Section 73-A: Proof as to verification of digital signature—
In order to ascertain whether a digital signature is that of the person by whom it purports to have been affixed, the Court may direct—
(a) that person or the Controller or the Certifying Authority to produce the Digital Signature Certificate;
(b) any other person to apply the public key listed in the Digital Signature Certificate and verify the digital signature purported to have been affixed by that person.
Explanation—For the purposes of this section, “Controller” means the Controller appointed under sub-section (1) of Section 17 of the Information Technology Act, 2000.
IMPORTANT CASE LAWS
1. Registered Document proof :
Om Prakash v. Shanti Devi, (2015) 4 SCC 601 : “…..registration of documents does not per se, ipso facto, render it impervious to challenge or and make its reception automatic in curial proceedings……”
2. Admissibility of Xerox Copies :
Ram Suresh Singh v. Prabhat Singh, (2009) 6 SCC 681 : “………We may not consider the certificate granted by the Principal of the latter school as only a xerox copy thereof was filed inasmuch as the original having not been produced, the same was inadmissible in evidence………”
3. Safeguards under Section 65-B and their necessity:
Anvar P.V. v. P.K. Basheer, (2014) 10 SCC 473 : “It is further clarified that the person need only to state in the certificate that the same is to the best of his knowledge and belief.
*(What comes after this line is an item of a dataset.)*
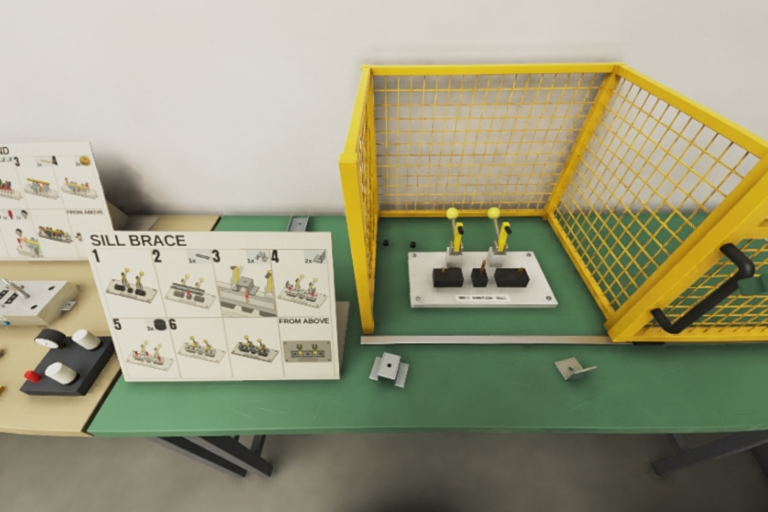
Most importantly, such a certificate must accompany the electronic record like computer printout, compact disc (CD), video compact disc (VCD), pen drive, etc., pertaining to which a statement is sought to be given in evidence, when the same is produced in evidence. All these safeguards are taken to ensure the source and authenticity, which are the two hallmarks pertaining to electronic record sought to be used as evidence. Electronic records being more susceptible to tampering, alteration, transposition, excision, etc. without such safeguards, the whole trial based on proof of electronic records can lead to travesty of justice.”